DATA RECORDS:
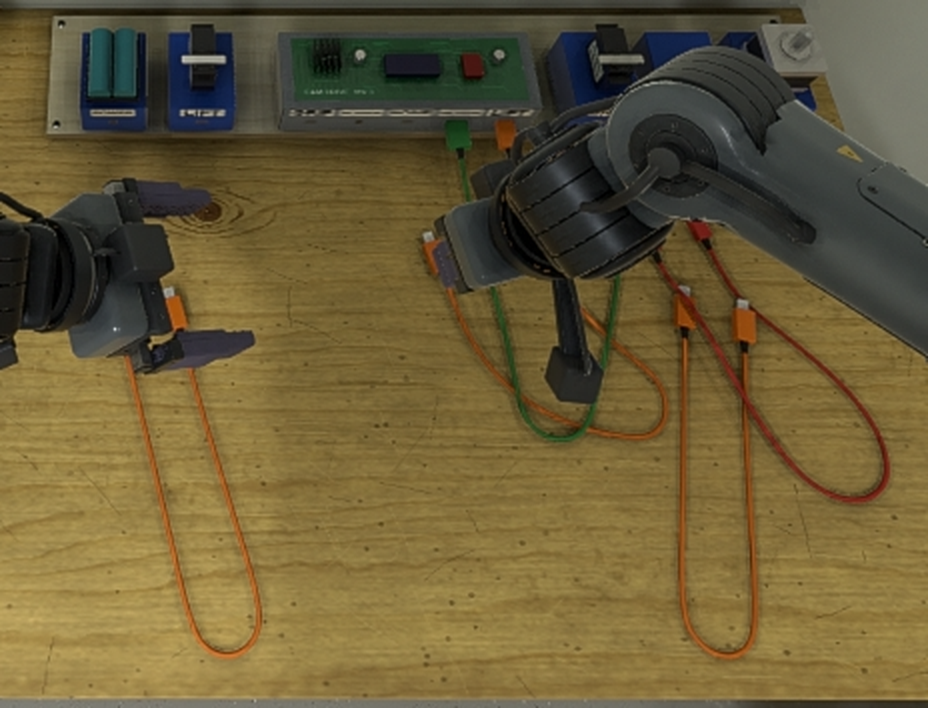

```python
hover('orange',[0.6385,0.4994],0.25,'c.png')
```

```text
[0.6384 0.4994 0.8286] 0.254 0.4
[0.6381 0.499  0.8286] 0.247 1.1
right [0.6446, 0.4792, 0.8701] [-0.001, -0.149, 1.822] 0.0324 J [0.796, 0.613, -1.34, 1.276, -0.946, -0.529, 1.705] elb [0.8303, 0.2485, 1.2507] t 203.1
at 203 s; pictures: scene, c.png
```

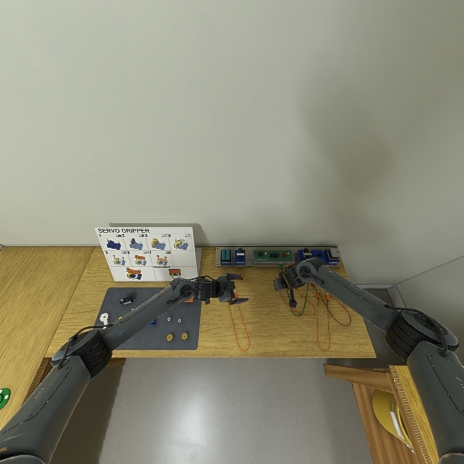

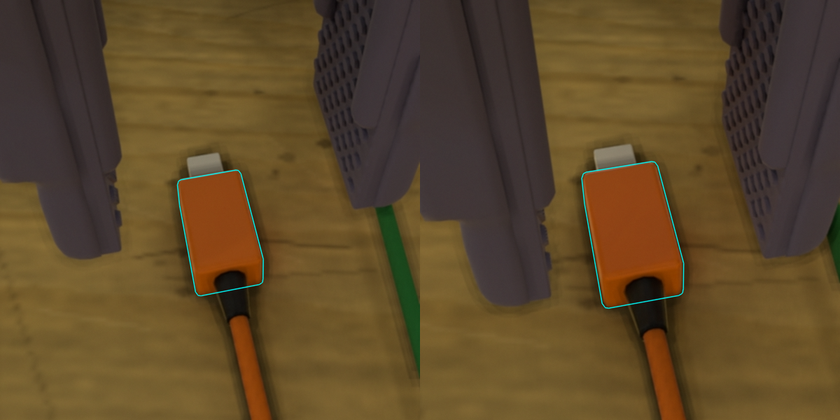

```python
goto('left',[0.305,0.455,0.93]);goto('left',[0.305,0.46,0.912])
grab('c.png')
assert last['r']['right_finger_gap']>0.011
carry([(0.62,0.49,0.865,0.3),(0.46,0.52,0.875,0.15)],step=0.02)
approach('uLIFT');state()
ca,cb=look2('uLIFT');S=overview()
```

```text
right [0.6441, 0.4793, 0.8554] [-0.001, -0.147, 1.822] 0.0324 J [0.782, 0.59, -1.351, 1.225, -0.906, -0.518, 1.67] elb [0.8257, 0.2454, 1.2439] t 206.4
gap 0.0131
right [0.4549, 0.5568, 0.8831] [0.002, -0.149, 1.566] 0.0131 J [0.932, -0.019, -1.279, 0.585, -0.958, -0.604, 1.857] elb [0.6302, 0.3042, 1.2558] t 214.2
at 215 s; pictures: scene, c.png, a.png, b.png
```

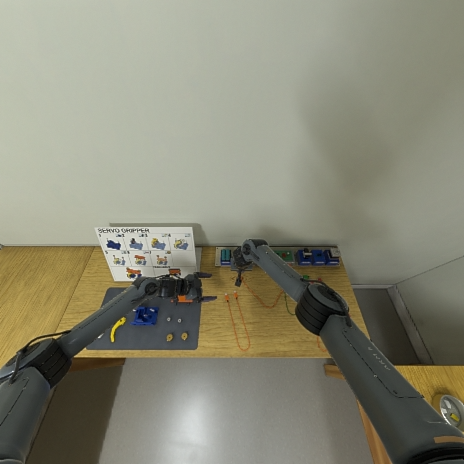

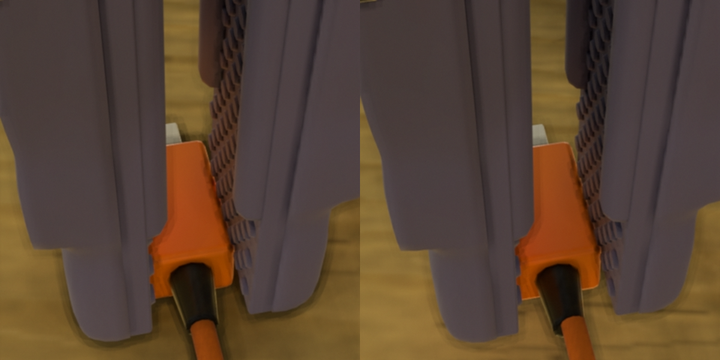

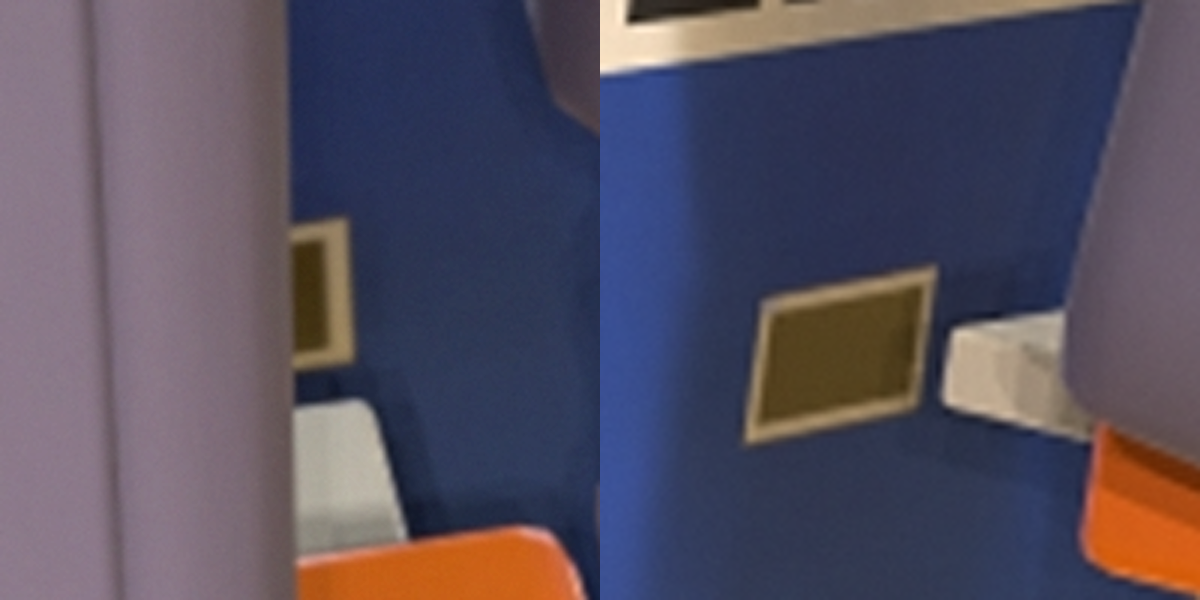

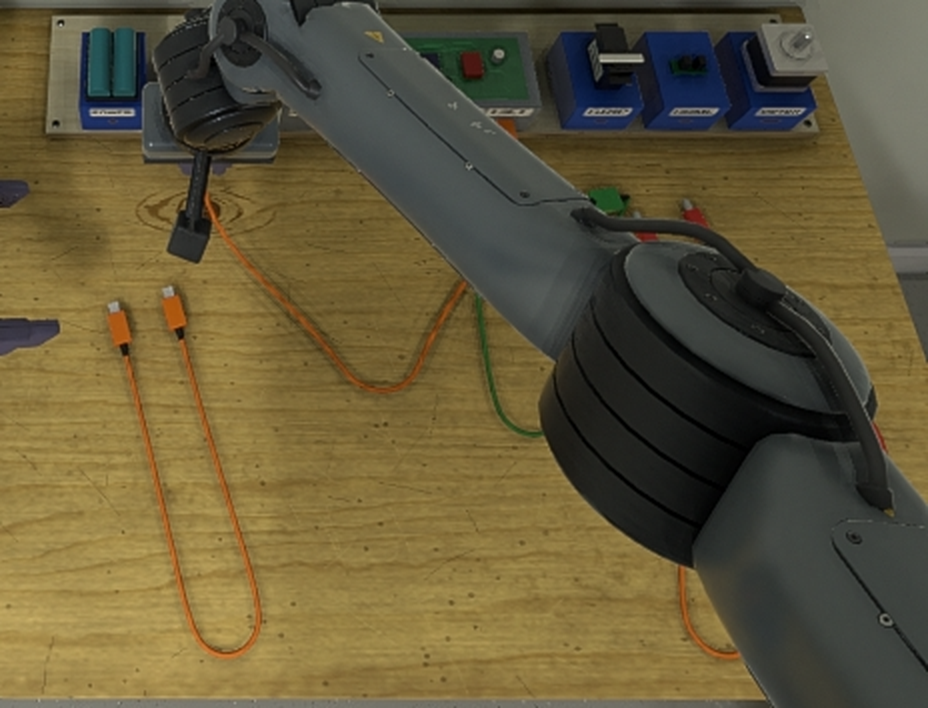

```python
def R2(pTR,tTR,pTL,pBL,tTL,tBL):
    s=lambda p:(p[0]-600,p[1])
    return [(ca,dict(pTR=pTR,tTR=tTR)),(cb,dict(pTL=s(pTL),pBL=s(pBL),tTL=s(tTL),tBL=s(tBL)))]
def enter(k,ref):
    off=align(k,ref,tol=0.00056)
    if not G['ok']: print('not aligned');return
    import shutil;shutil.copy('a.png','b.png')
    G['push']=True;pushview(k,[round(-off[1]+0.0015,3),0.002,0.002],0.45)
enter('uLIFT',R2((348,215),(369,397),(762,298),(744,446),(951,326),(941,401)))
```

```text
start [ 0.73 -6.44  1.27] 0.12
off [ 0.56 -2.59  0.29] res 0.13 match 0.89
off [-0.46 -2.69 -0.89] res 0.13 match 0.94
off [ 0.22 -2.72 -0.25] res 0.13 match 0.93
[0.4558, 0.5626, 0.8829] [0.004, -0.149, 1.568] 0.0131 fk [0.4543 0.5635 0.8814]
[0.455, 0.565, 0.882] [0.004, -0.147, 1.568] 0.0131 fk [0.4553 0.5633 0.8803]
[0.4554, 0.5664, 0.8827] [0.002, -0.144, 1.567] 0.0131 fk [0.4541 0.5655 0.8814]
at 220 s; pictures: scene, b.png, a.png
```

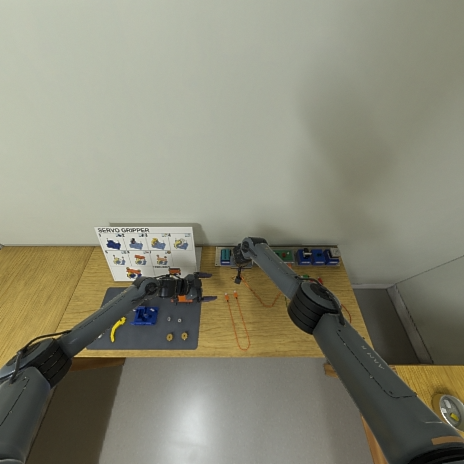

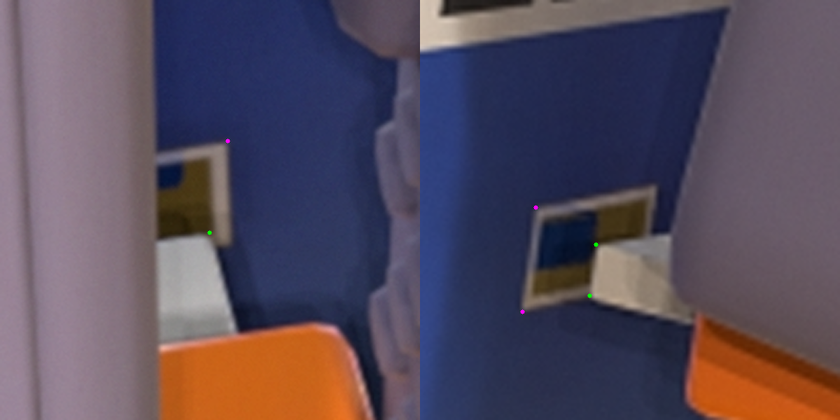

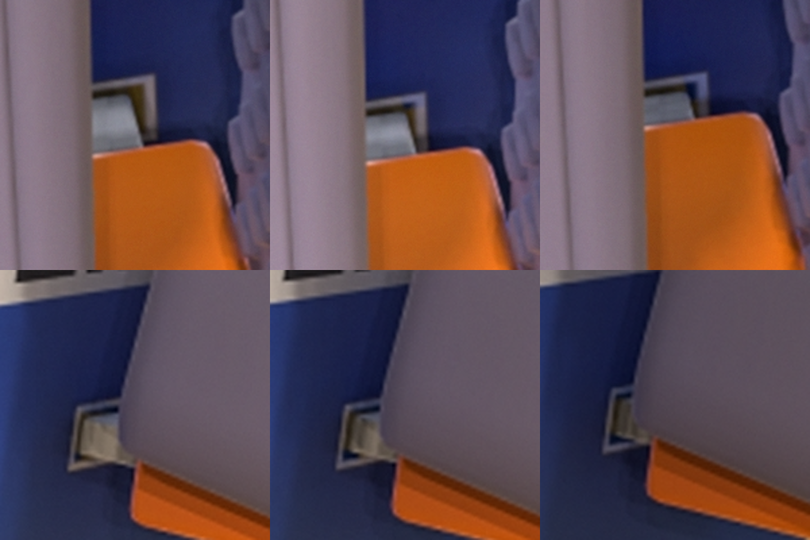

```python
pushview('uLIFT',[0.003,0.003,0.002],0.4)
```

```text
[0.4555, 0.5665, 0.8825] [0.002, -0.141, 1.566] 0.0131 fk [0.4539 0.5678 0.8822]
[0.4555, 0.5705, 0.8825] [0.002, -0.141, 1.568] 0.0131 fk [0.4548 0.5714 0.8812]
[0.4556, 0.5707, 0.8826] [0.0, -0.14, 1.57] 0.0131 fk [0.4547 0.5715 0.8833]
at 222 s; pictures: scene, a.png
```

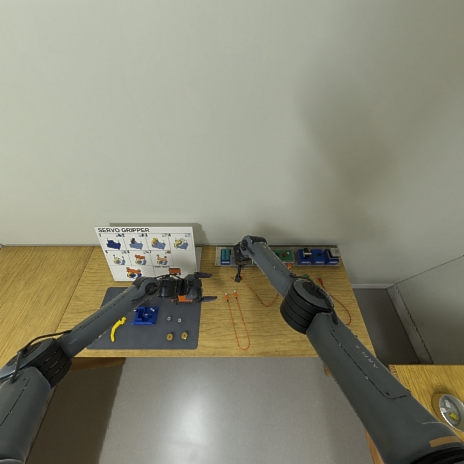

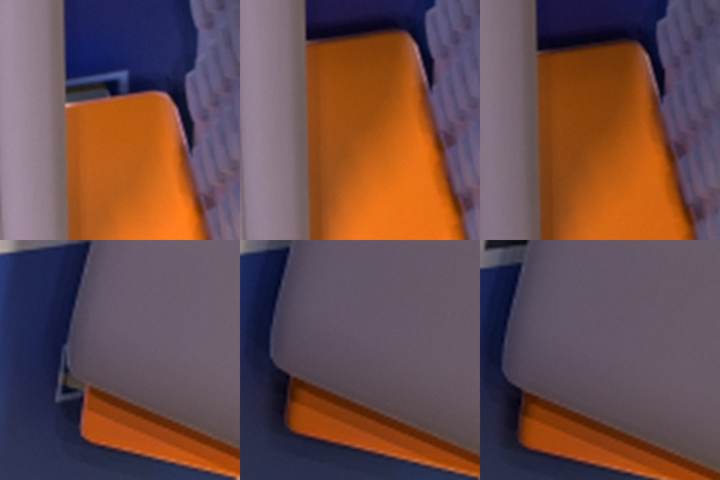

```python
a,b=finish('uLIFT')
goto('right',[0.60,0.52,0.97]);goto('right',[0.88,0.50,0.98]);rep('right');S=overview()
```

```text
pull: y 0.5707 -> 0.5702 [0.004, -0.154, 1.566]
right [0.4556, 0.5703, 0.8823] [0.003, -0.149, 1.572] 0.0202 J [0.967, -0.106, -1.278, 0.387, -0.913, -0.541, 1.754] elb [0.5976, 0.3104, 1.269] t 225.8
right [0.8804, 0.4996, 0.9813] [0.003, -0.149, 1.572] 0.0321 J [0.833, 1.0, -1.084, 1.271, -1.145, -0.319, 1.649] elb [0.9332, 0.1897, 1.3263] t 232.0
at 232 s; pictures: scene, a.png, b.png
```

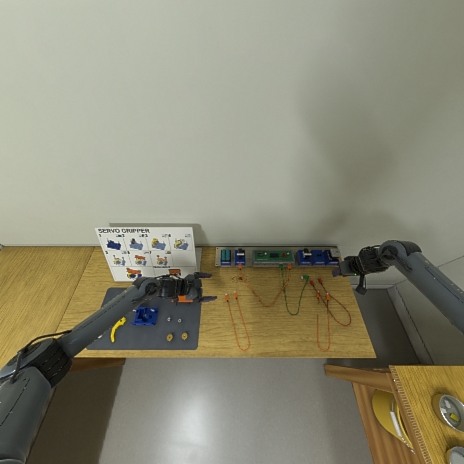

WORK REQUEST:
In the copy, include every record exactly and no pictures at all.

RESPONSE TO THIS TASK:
```python
hover('orange',[0.6385,0.4994],0.25,'c.png')
```

```text
[0.6384 0.4994 0.8286] 0.254 0.4
[0.6381 0.499  0.8286] 0.247 1.1
right [0.6446, 0.4792, 0.8701] [-0.001, -0.149, 1.822] 0.0324 J [0.796, 0.613, -1.34, 1.276, -0.946, -0.529, 1.705] elb [0.8303, 0.2485, 1.2507] t 203.1
at 203 s; pictures: scene, c.png
```



```python
goto('left',[0.305,0.455,0.93]);goto('left',[0.305,0.46,0.912])
grab('c.png')
assert last['r']['right_finger_gap']>0.011
carry([(0.62,0.49,0.865,0.3),(0.46,0.52,0.875,0.15)],step=0.02)
approach('uLIFT');state()
ca,cb=look2('uLIFT');S=overview()
```

```text
right [0.6441, 0.4793, 0.8554] [-0.001, -0.147, 1.822] 0.0324 J [0.782, 0.59, -1.351, 1.225, -0.906, -0.518, 1.67] elb [0.8257, 0.2454, 1.2439] t 206.4
gap 0.0131
right [0.4549, 0.5568, 0.8831] [0.002, -0.149, 1.566] 0.0131 J [0.932, -0.019, -1.279, 0.585, -0.958, -0.604, 1.857] elb [0.6302, 0.3042, 1.2558] t 214.2
at 215 s; pictures: scene, c.png, a.png, b.png
```





```python
def R2(pTR,tTR,pTL,pBL,tTL,tBL):
    s=lambda p:(p[0]-600,p[1])
    return [(ca,dict(pTR=pTR,tTR=tTR)),(cb,dict(pTL=s(pTL),pBL=s(pBL),tTL=s(tTL),tBL=s(tBL)))]
def enter(k,ref):
    off=align(k,ref,tol=0.00056)
    if not G['ok']: print('not aligned');return
    import shutil;shutil.copy('a.png','b.png')
    G['push']=True;pushview(k,[round(-off[1]+0.0015,3),0.002,0.002],0.45)
enter('uLIFT',R2((348,215),(369,397),(762,298),(744,446),(951,326),(941,401)))
```

```text
start [ 0.73 -6.44  1.27] 0.12
off [ 0.56 -2.59  0.29] res 0.13 match 0.89
off [-0.46 -2.69 -0.89] res 0.13 match 0.94
off [ 0.22 -2.72 -0.25] res 0.13 match 0.93
[0.4558, 0.5626, 0.8829] [0.004, -0.149, 1.568] 0.0131 fk [0.4543 0.5635 0.8814]
[0.455, 0.565, 0.882] [0.004, -0.147, 1.568] 0.0131 fk [0.4553 0.5633 0.8803]
[0.4554, 0.5664, 0.8827] [0.002, -0.144, 1.567] 0.0131 fk [0.4541 0.5655 0.8814]
at 220 s; pictures: scene, b.png, a.png
```




```python
pushview('uLIFT',[0.003,0.003,0.002],0.4)
```

```text
[0.4555, 0.5665, 0.8825] [0.002, -0.141, 1.566] 0.0131 fk [0.4539 0.5678 0.8822]
[0.4555, 0.5705, 0.8825] [0.002, -0.141, 1.568] 0.0131 fk [0.4548 0.5714 0.8812]
[0.4556, 0.5707, 0.8826] [0.0, -0.14, 1.57] 0.0131 fk [0.4547 0.5715 0.8833]
at 222 s; pictures: scene, a.png
```



```python
a,b=finish('uLIFT')
goto('right',[0.60,0.52,0.97]);goto('right',[0.88,0.50,0.98]);rep('right');S=overview()
```

```text
pull: y 0.5707 -> 0.5702 [0.004, -0.154, 1.566]
right [0.4556, 0.5703, 0.8823] [0.003, -0.149, 1.572] 0.0202 J [0.967, -0.106, -1.278, 0.387, -0.913, -0.541, 1.754] elb [0.5976, 0.3104, 1.269] t 225.8
right [0.8804, 0.4996, 0.9813] [0.003, -0.149, 1.572] 0.0321 J [0.833, 1.0, -1.084, 1.271, -1.145, -0.319, 1.649] elb [0.9332, 0.1897, 1.3263] t 232.0
at 232 s; pictures: scene, a.png, b.png
```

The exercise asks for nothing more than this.